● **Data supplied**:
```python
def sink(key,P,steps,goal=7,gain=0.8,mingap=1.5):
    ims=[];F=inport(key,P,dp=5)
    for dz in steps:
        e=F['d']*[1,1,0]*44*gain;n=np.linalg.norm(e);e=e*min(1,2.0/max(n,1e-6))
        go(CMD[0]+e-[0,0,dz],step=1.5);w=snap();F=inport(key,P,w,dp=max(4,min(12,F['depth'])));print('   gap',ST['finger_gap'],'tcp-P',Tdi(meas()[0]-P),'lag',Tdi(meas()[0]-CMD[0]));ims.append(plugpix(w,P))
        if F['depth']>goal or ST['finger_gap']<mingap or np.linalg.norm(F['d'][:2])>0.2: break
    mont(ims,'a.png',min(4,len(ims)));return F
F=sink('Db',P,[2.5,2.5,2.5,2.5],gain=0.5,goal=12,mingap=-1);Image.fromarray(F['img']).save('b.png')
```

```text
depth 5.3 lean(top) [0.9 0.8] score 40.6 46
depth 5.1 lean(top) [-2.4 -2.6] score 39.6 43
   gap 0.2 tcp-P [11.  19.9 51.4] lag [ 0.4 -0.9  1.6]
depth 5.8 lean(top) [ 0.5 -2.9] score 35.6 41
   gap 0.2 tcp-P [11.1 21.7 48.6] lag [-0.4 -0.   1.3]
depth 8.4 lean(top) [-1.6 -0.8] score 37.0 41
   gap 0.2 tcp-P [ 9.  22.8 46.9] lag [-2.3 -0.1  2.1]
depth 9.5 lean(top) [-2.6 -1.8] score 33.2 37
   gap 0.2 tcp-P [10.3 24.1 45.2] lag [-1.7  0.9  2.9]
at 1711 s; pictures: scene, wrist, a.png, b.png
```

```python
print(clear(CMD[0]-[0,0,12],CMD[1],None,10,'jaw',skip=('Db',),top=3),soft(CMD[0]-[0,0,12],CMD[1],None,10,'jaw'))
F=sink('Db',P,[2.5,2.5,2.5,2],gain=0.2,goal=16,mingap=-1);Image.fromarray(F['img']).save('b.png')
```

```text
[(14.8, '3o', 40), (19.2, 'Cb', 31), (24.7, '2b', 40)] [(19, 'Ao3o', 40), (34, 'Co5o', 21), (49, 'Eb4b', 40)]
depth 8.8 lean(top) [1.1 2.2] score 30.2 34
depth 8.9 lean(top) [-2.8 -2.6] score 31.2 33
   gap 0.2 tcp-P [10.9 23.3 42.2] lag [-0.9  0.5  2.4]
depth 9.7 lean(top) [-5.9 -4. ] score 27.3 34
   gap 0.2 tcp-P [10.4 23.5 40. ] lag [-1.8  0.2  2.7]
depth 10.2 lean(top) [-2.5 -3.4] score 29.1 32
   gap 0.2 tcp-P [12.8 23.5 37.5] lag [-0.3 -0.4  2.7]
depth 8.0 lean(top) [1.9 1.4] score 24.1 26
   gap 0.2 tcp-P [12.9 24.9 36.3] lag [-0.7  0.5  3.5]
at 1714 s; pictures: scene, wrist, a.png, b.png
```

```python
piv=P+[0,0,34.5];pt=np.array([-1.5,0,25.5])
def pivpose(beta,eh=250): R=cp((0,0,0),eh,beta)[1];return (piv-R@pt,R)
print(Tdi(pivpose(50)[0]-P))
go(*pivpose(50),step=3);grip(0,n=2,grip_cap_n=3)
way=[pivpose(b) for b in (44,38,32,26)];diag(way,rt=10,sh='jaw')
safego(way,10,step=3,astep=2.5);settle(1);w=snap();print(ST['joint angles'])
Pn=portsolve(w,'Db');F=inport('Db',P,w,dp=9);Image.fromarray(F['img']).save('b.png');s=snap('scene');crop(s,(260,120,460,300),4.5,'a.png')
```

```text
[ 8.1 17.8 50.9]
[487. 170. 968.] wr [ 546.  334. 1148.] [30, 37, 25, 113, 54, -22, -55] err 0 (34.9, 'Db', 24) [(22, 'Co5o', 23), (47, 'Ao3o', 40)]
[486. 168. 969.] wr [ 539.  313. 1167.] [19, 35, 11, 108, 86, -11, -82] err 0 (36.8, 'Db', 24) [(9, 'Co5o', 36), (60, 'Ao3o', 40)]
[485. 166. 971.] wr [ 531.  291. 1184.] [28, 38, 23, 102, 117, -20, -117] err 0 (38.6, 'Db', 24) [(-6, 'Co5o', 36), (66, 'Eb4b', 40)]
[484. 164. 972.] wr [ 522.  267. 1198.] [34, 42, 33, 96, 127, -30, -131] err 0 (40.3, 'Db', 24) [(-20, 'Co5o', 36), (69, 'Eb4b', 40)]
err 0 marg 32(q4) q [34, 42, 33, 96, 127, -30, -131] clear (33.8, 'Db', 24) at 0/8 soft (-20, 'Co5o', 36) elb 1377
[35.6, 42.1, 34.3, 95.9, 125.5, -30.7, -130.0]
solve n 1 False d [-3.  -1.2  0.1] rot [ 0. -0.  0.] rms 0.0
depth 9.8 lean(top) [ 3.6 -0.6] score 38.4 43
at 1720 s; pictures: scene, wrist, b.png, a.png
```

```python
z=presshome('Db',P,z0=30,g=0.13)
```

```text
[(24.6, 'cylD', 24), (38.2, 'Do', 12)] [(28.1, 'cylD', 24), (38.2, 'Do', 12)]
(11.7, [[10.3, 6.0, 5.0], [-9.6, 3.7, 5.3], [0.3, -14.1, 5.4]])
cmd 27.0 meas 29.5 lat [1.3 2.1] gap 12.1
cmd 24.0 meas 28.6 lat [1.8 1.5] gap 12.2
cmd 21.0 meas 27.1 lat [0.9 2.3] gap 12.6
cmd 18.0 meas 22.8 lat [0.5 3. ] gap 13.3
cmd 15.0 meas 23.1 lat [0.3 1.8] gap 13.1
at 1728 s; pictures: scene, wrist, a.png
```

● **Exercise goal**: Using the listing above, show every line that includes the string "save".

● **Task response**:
F=sink('Db',P,[2.5,2.5,2.5,2.5],gain=0.5,goal=12,mingap=-1);Image.fromarray(F['img']).save('b.png')
F=sink('Db',P,[2.5,2.5,2.5,2],gain=0.2,goal=16,mingap=-1);Image.fromarray(F['img']).save('b.png')
Pn=portsolve(w,'Db');F=inport('Db',P,w,dp=9);Image.fromarray(F['img']).save('b.png');s=snap('scene');crop(s,(260,120,460,300),4.5,'a.png')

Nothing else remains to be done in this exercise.